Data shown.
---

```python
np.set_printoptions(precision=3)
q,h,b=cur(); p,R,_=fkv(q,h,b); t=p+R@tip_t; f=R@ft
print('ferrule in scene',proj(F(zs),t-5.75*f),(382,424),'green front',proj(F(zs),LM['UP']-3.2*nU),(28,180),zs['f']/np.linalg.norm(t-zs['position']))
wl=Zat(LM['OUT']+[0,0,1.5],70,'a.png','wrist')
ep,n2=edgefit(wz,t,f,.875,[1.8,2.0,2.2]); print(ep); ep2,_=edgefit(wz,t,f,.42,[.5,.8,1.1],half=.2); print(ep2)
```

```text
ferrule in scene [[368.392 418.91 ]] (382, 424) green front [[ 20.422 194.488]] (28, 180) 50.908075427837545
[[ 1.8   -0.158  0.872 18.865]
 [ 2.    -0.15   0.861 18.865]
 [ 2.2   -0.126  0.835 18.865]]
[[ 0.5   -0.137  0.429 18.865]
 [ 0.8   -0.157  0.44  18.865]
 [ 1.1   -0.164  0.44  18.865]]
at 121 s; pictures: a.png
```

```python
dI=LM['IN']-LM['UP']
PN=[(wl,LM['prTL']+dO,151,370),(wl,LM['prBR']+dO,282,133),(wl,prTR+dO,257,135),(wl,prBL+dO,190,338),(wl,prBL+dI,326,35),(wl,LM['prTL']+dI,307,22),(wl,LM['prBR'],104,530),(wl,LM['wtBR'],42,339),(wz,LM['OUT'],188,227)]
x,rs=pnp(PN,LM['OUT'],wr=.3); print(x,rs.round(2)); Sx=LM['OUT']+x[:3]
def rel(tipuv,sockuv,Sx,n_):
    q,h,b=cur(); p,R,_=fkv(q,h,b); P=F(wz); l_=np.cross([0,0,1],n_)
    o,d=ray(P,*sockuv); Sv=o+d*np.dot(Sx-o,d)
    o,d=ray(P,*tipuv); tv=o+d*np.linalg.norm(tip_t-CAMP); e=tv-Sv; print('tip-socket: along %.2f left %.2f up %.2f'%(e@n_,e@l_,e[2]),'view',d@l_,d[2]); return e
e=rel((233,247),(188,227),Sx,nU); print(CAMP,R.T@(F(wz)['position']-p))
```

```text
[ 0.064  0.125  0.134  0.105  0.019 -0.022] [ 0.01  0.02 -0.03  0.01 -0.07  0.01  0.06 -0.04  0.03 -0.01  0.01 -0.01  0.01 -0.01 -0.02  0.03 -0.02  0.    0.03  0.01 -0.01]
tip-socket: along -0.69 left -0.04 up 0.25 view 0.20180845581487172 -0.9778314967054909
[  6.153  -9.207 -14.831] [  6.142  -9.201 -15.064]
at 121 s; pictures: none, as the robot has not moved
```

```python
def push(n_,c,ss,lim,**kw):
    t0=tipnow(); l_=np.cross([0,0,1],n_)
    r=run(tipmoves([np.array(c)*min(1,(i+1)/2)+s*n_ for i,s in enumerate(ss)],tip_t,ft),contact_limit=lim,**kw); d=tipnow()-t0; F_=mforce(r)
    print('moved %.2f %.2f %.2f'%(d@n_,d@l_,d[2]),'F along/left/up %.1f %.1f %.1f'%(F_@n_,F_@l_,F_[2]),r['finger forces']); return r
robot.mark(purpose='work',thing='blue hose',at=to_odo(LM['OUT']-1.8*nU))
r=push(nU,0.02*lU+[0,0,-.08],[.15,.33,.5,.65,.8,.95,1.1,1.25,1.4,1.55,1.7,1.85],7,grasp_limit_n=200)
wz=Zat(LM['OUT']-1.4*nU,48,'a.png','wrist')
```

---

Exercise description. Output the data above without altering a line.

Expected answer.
```python
np.set_printoptions(precision=3)
q,h,b=cur(); p,R,_=fkv(q,h,b); t=p+R@tip_t; f=R@ft
print('ferrule in scene',proj(F(zs),t-5.75*f),(382,424),'green front',proj(F(zs),LM['UP']-3.2*nU),(28,180),zs['f']/np.linalg.norm(t-zs['position']))
wl=Zat(LM['OUT']+[0,0,1.5],70,'a.png','wrist')
ep,n2=edgefit(wz,t,f,.875,[1.8,2.0,2.2]); print(ep); ep2,_=edgefit(wz,t,f,.42,[.5,.8,1.1],half=.2); print(ep2)
```

```text
ferrule in scene [[368.392 418.91 ]] (382, 424) green front [[ 20.422 194.488]] (28, 180) 50.908075427837545
[[ 1.8   -0.158  0.872 18.865]
 [ 2.    -0.15   0.861 18.865]
 [ 2.2   -0.126  0.835 18.865]]
[[ 0.5   -0.137  0.429 18.865]
 [ 0.8   -0.157  0.44  18.865]
 [ 1.1   -0.164  0.44  18.865]]
at 121 s; pictures: a.png
```

```python
dI=LM['IN']-LM['UP']
PN=[(wl,LM['prTL']+dO,151,370),(wl,LM['prBR']+dO,282,133),(wl,prTR+dO,257,135),(wl,prBL+dO,190,338),(wl,prBL+dI,326,35),(wl,LM['prTL']+dI,307,22),(wl,LM['prBR'],104,530),(wl,LM['wtBR'],42,339),(wz,LM['OUT'],188,227)]
x,rs=pnp(PN,LM['OUT'],wr=.3); print(x,rs.round(2)); Sx=LM['OUT']+x[:3]
def rel(tipuv,sockuv,Sx,n_):
    q,h,b=cur(); p,R,_=fkv(q,h,b); P=F(wz); l_=np.cross([0,0,1],n_)
    o,d=ray(P,*sockuv); Sv=o+d*np.dot(Sx-o,d)
    o,d=ray(P,*tipuv); tv=o+d*np.linalg.norm(tip_t-CAMP); e=tv-Sv; print('tip-socket: along %.2f left %.2f up %.2f'%(e@n_,e@l_,e[2]),'view',d@l_,d[2]); return e
e=rel((233,247),(188,227),Sx,nU); print(CAMP,R.T@(F(wz)['position']-p))
```

```text
[ 0.064  0.125  0.134  0.105  0.019 -0.022] [ 0.01  0.02 -0.03  0.01 -0.07  0.01  0.06 -0.04  0.03 -0.01  0.01 -0.01  0.01 -0.01 -0.02  0.03 -0.02  0.    0.03  0.01 -0.01]
tip-socket: along -0.69 left -0.04 up 0.25 view 0.20180845581487172 -0.9778314967054909
[  6.153  -9.207 -14.831] [  6.142  -9.201 -15.064]
at 121 s; pictures: none, as the robot has not moved
```

```python
def push(n_,c,ss,lim,**kw):
    t0=tipnow(); l_=np.cross([0,0,1],n_)
    r=run(tipmoves([np.array(c)*min(1,(i+1)/2)+s*n_ for i,s in enumerate(ss)],tip_t,ft),contact_limit=lim,**kw); d=tipnow()-t0; F_=mforce(r)
    print('moved %.2f %.2f %.2f'%(d@n_,d@l_,d[2]),'F along/left/up %.1f %.1f %.1f'%(F_@n_,F_@l_,F_[2]),r['finger forces']); return r
robot.mark(purpose='work',thing='blue hose',at=to_odo(LM['OUT']-1.8*nU))
r=push(nU,0.02*lU+[0,0,-.08],[.15,.33,.5,.65,.8,.95,1.1,1.25,1.4,1.55,1.7,1.85],7,grasp_limit_n=200)
wz=Zat(LM['OUT']-1.4*nU,48,'a.png','wrist')
```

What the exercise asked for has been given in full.